The command to bring first-fruits to the Temple appears in the Torah, in and . The latter passage records the declaration (also known as the Avowal) which was recited upon presenting the first-fruits to the priest. The detailed laws of this offering were recorded by the rabbis in the Bikkurim tractate of the Talmud.

==In Christianity==
In Christianity, the Old Testament, "when the harvest ripened the priest went into the field and gathered a sheaf of first-ripened grain. Then he took that sheaf into the temple and waved it before the Lord." The Didache of the early Church enjoined firstfruits be given of "money, clothes, and all of your possessions" (13:7). The practice of having the First Fruits blessed at the church has been celebrated through the feast of Lammas (Loaf Mass Day) in Western Christianity. In Eastern Orthodox Christianity, the 'first fruits' tradition is kept during the Feast of the Transfiguration, held on August 6.

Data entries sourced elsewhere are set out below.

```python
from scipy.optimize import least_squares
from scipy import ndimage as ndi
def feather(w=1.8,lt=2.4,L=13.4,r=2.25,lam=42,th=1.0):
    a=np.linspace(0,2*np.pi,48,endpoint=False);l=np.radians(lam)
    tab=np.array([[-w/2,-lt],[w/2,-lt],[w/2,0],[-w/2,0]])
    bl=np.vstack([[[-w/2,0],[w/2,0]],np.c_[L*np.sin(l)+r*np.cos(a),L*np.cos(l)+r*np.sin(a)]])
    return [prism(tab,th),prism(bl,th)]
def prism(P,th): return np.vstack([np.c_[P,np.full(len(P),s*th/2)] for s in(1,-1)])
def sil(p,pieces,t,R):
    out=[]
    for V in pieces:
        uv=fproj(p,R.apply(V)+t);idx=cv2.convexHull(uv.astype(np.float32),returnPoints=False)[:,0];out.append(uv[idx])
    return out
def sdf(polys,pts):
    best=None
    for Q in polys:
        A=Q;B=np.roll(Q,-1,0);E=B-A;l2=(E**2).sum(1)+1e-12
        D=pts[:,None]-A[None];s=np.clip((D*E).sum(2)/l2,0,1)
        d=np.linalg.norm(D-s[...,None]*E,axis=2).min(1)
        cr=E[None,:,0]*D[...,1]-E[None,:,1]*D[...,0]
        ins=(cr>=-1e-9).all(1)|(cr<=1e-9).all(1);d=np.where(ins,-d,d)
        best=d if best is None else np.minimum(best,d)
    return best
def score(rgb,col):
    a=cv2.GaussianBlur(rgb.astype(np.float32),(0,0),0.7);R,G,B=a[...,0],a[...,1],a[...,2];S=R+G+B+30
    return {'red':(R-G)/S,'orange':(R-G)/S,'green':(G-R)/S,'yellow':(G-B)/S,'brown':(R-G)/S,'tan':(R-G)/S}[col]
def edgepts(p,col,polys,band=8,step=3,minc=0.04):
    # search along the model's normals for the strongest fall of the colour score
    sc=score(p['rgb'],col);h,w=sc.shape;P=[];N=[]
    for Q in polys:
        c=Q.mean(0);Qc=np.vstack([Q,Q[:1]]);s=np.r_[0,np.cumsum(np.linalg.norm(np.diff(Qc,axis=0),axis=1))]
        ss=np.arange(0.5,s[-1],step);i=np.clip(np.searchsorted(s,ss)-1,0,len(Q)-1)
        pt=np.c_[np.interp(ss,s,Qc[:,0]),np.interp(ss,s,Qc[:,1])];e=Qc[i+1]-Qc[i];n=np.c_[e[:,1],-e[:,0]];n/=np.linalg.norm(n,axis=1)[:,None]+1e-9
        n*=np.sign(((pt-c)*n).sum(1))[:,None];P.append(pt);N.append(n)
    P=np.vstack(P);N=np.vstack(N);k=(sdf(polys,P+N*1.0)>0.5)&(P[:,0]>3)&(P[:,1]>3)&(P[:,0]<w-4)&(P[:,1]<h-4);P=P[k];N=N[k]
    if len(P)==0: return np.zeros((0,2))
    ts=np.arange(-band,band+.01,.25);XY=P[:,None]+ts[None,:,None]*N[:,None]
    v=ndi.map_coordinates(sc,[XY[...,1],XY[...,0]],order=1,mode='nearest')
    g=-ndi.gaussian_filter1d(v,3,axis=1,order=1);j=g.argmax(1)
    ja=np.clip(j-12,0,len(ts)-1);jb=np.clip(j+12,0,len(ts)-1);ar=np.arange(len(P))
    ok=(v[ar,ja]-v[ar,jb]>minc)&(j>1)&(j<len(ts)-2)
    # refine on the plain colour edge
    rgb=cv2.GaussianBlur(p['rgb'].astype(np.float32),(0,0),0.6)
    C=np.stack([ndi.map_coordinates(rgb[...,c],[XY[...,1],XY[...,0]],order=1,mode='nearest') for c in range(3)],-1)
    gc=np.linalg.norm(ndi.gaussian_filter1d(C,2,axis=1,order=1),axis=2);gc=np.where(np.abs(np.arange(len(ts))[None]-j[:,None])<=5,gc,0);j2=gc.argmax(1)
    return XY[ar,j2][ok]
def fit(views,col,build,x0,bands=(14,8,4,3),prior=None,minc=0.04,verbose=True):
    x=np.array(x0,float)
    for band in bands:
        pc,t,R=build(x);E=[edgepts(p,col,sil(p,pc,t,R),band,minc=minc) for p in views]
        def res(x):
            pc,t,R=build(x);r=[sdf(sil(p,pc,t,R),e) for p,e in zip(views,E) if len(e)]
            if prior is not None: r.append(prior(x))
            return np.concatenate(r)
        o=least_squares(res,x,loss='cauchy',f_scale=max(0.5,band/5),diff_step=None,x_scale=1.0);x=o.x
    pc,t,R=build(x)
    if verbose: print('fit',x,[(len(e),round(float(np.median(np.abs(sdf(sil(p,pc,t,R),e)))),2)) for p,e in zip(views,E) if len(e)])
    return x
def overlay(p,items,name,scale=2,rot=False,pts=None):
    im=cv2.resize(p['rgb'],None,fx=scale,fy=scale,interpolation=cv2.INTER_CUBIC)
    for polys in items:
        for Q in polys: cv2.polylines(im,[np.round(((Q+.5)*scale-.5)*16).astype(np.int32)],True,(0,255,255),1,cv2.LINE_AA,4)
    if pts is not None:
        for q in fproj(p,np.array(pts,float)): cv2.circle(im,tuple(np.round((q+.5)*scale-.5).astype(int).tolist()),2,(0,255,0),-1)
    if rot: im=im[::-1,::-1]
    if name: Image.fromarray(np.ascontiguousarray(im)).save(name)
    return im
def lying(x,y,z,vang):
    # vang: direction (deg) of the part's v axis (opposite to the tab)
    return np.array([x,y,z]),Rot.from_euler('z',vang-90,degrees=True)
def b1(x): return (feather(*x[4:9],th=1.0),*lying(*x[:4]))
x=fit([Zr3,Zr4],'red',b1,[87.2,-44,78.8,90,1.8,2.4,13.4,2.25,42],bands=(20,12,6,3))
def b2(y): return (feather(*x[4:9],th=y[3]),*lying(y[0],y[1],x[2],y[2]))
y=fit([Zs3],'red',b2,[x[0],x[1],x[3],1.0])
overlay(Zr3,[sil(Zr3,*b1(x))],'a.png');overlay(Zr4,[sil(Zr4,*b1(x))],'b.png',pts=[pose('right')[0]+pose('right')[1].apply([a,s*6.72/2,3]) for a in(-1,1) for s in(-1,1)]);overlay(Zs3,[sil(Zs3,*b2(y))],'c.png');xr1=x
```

In Christian denominations, the tithe is given as a donation or offering serving as a primary source of income to maintain the religious leaders and facilities; offerings are funds or resources given beyond the amount of the tithe.

First Corinthians, in the New Testament, referred to Jesus' resurrection as a type of First Fruit, "But now Christ has been raised from the dead, the first fruits of those who are asleep."

===In Eastern Christianity===
In the Eastern Orthodox Church the offering of first fruits takes the form of a thanksgiving and blessing. The produce is then consumed by the faithful rather than being given to the Church (though it may be donated as a free-will offering). The liturgical concept behind the blessing is the faithful offering back to God a token of that which he in his lovingkindness has provided, God blessing these first fruits and returning them to the faithful for their benefit and blessing.

The blessing of first fruits traditionally begins on the Great Feast of the Transfiguration (August 6), with the blessing of grapes. In localities where grapes are not grown, other early-ripening fruits such as apples may be offered. There is a special ceremony at the end of the Divine Liturgy at which the priest blesses the first fruits, asking "that the Lord may bless them, that they may be to us unto rejoicing, and that He may accept a gift of these fruits unto the cleansing of our sins".

As the harvest season progresses, the first fruits of each species can be brought to the church to be blessed, using a similar format, but a different prayer: "that the Lord may receive our gift unto His eternal treasury and grant us an abundance of earthly goods".

===In Western Christianity===

In the Middle Ages the concept of offering the first fruits was adapted by the Christian church. This was called a tithe and was basically a tax to support the local clergy and the facility. In England, every tenth egg, sheaf of wheat, lamb, chicken, and all other animals were given to the church as a tithe, so farm products were expected to be donated throughout the year.

In France, the tithes—called la dîme—were a land and agricultural tax. The offering of first fruits was also referred to as new fruits. In French churches in the Middle Ages, new fruits were at given seasons presented at Mass for blessing. The blessed fruits were kept by the church and divided between the clergy and the poor. Similar customs during the Middle Ages could be found in all European countries.

First Fruits also refers to the payment new clerics made to the bishop or the Pope of all profits from the territory the new cleric controlled. This payment was called both Annates and First Fruits.

A less agricultural sort of First Fruits (primitiae in Latin) is the "Primice" as it is called in some languages, that is, the First Mass said by a newly ordained priest; it is customarily celebrated with special magnificence, and even, despite the literal meaning of "First Mass", repeated a limited amount of times. The first-fruits of such a priest's power-to-bless are held in alike esteem.

===In the Latter Day Saint movement===
In the Book of Mormon, a canon of scripture used by the Latter Day Saint movement, a similar passage is found stating "the Holy Messiah, who layeth down his life according to the flesh, and taketh it again by the power of the Spirit, that he may bring to pass the resurrection of the dead, being the first that should rise. Wherefore, he is the firstfruits unto God".